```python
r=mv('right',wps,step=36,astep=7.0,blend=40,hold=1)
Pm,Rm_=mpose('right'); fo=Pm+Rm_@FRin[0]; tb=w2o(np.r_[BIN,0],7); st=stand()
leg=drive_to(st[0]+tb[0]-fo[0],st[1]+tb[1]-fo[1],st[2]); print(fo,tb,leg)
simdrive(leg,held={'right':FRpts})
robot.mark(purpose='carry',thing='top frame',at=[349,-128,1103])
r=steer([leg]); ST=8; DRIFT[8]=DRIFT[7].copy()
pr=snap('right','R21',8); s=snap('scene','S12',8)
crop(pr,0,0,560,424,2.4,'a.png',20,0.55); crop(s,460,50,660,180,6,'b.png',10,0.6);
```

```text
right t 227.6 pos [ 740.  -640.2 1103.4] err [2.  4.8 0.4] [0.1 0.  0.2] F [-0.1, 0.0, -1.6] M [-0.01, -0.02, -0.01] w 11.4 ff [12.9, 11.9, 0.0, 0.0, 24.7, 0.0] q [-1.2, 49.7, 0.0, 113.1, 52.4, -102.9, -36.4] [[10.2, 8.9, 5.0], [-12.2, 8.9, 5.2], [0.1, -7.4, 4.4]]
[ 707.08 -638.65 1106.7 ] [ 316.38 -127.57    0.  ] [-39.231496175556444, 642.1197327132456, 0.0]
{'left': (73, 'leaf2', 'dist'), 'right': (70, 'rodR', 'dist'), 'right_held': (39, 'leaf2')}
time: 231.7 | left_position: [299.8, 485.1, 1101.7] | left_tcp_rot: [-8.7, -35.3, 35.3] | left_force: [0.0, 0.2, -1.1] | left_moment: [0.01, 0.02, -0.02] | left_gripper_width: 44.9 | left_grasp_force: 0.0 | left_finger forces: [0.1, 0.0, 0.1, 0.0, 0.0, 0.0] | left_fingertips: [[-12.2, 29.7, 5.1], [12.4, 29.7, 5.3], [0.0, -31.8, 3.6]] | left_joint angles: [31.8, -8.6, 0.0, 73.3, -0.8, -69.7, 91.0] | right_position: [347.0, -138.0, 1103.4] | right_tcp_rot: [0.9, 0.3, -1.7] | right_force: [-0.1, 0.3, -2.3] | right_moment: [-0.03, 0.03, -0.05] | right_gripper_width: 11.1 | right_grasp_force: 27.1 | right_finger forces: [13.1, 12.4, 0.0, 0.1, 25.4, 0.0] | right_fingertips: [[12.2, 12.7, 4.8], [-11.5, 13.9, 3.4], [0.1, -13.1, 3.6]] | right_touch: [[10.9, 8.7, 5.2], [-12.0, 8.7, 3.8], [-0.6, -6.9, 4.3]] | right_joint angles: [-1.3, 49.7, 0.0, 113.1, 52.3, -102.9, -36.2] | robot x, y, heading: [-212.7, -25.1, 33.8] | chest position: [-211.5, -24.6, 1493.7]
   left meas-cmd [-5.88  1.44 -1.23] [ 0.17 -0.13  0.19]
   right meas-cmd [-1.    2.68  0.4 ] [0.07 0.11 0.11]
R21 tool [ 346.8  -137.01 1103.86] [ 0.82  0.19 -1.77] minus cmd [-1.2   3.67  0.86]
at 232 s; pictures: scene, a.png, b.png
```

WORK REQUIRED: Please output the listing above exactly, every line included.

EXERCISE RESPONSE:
```python
r=mv('right',wps,step=36,astep=7.0,blend=40,hold=1)
Pm,Rm_=mpose('right'); fo=Pm+Rm_@FRin[0]; tb=w2o(np.r_[BIN,0],7); st=stand()
leg=drive_to(st[0]+tb[0]-fo[0],st[1]+tb[1]-fo[1],st[2]); print(fo,tb,leg)
simdrive(leg,held={'right':FRpts})
robot.mark(purpose='carry',thing='top frame',at=[349,-128,1103])
r=steer([leg]); ST=8; DRIFT[8]=DRIFT[7].copy()
pr=snap('right','R21',8); s=snap('scene','S12',8)
crop(pr,0,0,560,424,2.4,'a.png',20,0.55); crop(s,460,50,660,180,6,'b.png',10,0.6);
```

```text
right t 227.6 pos [ 740.  -640.2 1103.4] err [2.  4.8 0.4] [0.1 0.  0.2] F [-0.1, 0.0, -1.6] M [-0.01, -0.02, -0.01] w 11.4 ff [12.9, 11.9, 0.0, 0.0, 24.7, 0.0] q [-1.2, 49.7, 0.0, 113.1, 52.4, -102.9, -36.4] [[10.2, 8.9, 5.0], [-12.2, 8.9, 5.2], [0.1, -7.4, 4.4]]
[ 707.08 -638.65 1106.7 ] [ 316.38 -127.57    0.  ] [-39.231496175556444, 642.1197327132456, 0.0]
{'left': (73, 'leaf2', 'dist'), 'right': (70, 'rodR', 'dist'), 'right_held': (39, 'leaf2')}
time: 231.7 | left_position: [299.8, 485.1, 1101.7] | left_tcp_rot: [-8.7, -35.3, 35.3] | left_force: [0.0, 0.2, -1.1] | left_moment: [0.01, 0.02, -0.02] | left_gripper_width: 44.9 | left_grasp_force: 0.0 | left_finger forces: [0.1, 0.0, 0.1, 0.0, 0.0, 0.0] | left_fingertips: [[-12.2, 29.7, 5.1], [12.4, 29.7, 5.3], [0.0, -31.8, 3.6]] | left_joint angles: [31.8, -8.6, 0.0, 73.3, -0.8, -69.7, 91.0] | right_position: [347.0, -138.0, 1103.4] | right_tcp_rot: [0.9, 0.3, -1.7] | right_force: [-0.1, 0.3, -2.3] | right_moment: [-0.03, 0.03, -0.05] | right_gripper_width: 11.1 | right_grasp_force: 27.1 | right_finger forces: [13.1, 12.4, 0.0, 0.1, 25.4, 0.0] | right_fingertips: [[12.2, 12.7, 4.8], [-11.5, 13.9, 3.4], [0.1, -13.1, 3.6]] | right_touch: [[10.9, 8.7, 5.2], [-12.0, 8.7, 3.8], [-0.6, -6.9, 4.3]] | right_joint angles: [-1.3, 49.7, 0.0, 113.1, 52.3, -102.9, -36.2] | robot x, y, heading: [-212.7, -25.1, 33.8] | chest position: [-211.5, -24.6, 1493.7]
   left meas-cmd [-5.88  1.44 -1.23] [ 0.17 -0.13  0.19]
   right meas-cmd [-1.    2.68  0.4 ] [0.07 0.11 0.11]
R21 tool [ 346.8  -137.01 1103.86] [ 0.82  0.19 -1.77] minus cmd [-1.2   3.67  0.86]
at 232 s; pictures: scene, a.png, b.png
```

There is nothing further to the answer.